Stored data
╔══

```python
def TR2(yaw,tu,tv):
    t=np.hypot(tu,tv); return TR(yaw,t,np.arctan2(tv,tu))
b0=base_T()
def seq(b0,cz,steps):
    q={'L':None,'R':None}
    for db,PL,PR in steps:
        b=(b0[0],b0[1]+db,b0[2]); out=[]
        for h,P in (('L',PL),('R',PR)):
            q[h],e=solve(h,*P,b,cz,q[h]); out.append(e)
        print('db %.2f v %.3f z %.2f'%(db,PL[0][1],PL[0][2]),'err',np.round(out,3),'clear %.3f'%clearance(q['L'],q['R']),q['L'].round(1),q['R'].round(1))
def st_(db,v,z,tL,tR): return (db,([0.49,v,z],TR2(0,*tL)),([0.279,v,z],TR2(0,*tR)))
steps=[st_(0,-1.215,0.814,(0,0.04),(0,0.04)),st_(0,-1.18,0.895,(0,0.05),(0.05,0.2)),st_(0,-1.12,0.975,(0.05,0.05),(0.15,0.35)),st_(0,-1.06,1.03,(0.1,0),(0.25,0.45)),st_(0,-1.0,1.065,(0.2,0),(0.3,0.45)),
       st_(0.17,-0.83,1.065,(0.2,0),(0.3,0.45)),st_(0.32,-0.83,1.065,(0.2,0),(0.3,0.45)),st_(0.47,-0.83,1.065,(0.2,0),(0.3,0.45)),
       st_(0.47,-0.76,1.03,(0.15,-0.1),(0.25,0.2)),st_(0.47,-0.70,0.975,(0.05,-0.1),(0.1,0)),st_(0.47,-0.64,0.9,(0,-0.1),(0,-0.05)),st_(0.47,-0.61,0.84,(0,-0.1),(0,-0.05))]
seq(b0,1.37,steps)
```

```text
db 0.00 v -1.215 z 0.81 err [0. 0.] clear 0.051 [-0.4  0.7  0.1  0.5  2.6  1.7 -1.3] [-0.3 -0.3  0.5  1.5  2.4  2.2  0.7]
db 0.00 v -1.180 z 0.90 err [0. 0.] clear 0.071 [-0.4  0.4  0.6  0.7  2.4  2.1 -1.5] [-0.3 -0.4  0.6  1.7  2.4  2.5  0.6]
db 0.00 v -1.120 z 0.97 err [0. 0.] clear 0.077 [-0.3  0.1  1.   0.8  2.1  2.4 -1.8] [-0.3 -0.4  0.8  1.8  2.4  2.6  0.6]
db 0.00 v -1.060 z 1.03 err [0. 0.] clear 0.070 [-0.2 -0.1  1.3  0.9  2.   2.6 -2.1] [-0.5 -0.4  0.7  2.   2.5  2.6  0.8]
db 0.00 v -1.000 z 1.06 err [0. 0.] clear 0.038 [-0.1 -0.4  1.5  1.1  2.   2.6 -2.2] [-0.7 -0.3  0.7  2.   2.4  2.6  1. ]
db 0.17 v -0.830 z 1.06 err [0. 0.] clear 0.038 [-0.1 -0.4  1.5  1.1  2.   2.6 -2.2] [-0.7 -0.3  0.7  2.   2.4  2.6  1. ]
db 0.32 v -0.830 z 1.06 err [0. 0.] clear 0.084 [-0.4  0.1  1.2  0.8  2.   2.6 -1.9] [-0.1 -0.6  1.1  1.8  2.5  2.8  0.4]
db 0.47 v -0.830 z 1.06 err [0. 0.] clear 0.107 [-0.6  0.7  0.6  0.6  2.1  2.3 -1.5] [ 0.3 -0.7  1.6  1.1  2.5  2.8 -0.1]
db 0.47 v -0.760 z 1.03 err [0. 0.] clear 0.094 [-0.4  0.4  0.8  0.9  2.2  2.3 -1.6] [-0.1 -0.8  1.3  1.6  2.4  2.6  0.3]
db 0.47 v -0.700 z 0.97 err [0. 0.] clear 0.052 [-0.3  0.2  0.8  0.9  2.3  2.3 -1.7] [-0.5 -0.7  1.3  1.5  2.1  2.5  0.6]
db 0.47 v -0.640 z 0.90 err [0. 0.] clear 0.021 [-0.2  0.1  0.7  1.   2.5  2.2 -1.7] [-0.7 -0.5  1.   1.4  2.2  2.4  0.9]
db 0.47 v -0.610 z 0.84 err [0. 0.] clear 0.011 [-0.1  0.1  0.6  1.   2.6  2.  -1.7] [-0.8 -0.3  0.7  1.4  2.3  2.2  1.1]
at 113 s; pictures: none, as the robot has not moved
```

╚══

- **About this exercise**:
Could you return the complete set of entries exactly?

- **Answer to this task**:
```python
def TR2(yaw,tu,tv):
    t=np.hypot(tu,tv); return TR(yaw,t,np.arctan2(tv,tu))
b0=base_T()
def seq(b0,cz,steps):
    q={'L':None,'R':None}
    for db,PL,PR in steps:
        b=(b0[0],b0[1]+db,b0[2]); out=[]
        for h,P in (('L',PL),('R',PR)):
            q[h],e=solve(h,*P,b,cz,q[h]); out.append(e)
        print('db %.2f v %.3f z %.2f'%(db,PL[0][1],PL[0][2]),'err',np.round(out,3),'clear %.3f'%clearance(q['L'],q['R']),q['L'].round(1),q['R'].round(1))
def st_(db,v,z,tL,tR): return (db,([0.49,v,z],TR2(0,*tL)),([0.279,v,z],TR2(0,*tR)))
steps=[st_(0,-1.215,0.814,(0,0.04),(0,0.04)),st_(0,-1.18,0.895,(0,0.05),(0.05,0.2)),st_(0,-1.12,0.975,(0.05,0.05),(0.15,0.35)),st_(0,-1.06,1.03,(0.1,0),(0.25,0.45)),st_(0,-1.0,1.065,(0.2,0),(0.3,0.45)),
       st_(0.17,-0.83,1.065,(0.2,0),(0.3,0.45)),st_(0.32,-0.83,1.065,(0.2,0),(0.3,0.45)),st_(0.47,-0.83,1.065,(0.2,0),(0.3,0.45)),
       st_(0.47,-0.76,1.03,(0.15,-0.1),(0.25,0.2)),st_(0.47,-0.70,0.975,(0.05,-0.1),(0.1,0)),st_(0.47,-0.64,0.9,(0,-0.1),(0,-0.05)),st_(0.47,-0.61,0.84,(0,-0.1),(0,-0.05))]
seq(b0,1.37,steps)
```

```text
db 0.00 v -1.215 z 0.81 err [0. 0.] clear 0.051 [-0.4  0.7  0.1  0.5  2.6  1.7 -1.3] [-0.3 -0.3  0.5  1.5  2.4  2.2  0.7]
db 0.00 v -1.180 z 0.90 err [0. 0.] clear 0.071 [-0.4  0.4  0.6  0.7  2.4  2.1 -1.5] [-0.3 -0.4  0.6  1.7  2.4  2.5  0.6]
db 0.00 v -1.120 z 0.97 err [0. 0.] clear 0.077 [-0.3  0.1  1.   0.8  2.1  2.4 -1.8] [-0.3 -0.4  0.8  1.8  2.4  2.6  0.6]
db 0.00 v -1.060 z 1.03 err [0. 0.] clear 0.070 [-0.2 -0.1  1.3  0.9  2.   2.6 -2.1] [-0.5 -0.4  0.7  2.   2.5  2.6  0.8]
db 0.00 v -1.000 z 1.06 err [0. 0.] clear 0.038 [-0.1 -0.4  1.5  1.1  2.   2.6 -2.2] [-0.7 -0.3  0.7  2.   2.4  2.6  1. ]
db 0.17 v -0.830 z 1.06 err [0. 0.] clear 0.038 [-0.1 -0.4  1.5  1.1  2.   2.6 -2.2] [-0.7 -0.3  0.7  2.   2.4  2.6  1. ]
db 0.32 v -0.830 z 1.06 err [0. 0.] clear 0.084 [-0.4  0.1  1.2  0.8  2.   2.6 -1.9] [-0.1 -0.6  1.1  1.8  2.5  2.8  0.4]
db 0.47 v -0.830 z 1.06 err [0. 0.] clear 0.107 [-0.6  0.7  0.6  0.6  2.1  2.3 -1.5] [ 0.3 -0.7  1.6  1.1  2.5  2.8 -0.1]
db 0.47 v -0.760 z 1.03 err [0. 0.] clear 0.094 [-0.4  0.4  0.8  0.9  2.2  2.3 -1.6] [-0.1 -0.8  1.3  1.6  2.4  2.6  0.3]
db 0.47 v -0.700 z 0.97 err [0. 0.] clear 0.052 [-0.3  0.2  0.8  0.9  2.3  2.3 -1.7] [-0.5 -0.7  1.3  1.5  2.1  2.5  0.6]
db 0.47 v -0.640 z 0.90 err [0. 0.] clear 0.021 [-0.2  0.1  0.7  1.   2.5  2.2 -1.7] [-0.7 -0.5  1.   1.4  2.2  2.4  0.9]
db 0.47 v -0.610 z 0.84 err [0. 0.] clear 0.011 [-0.1  0.1  0.6  1.   2.6  2.  -1.7] [-0.8 -0.3  0.7  1.4  2.3  2.2  1.1]
at 113 s; pictures: none, as the robot has not moved
```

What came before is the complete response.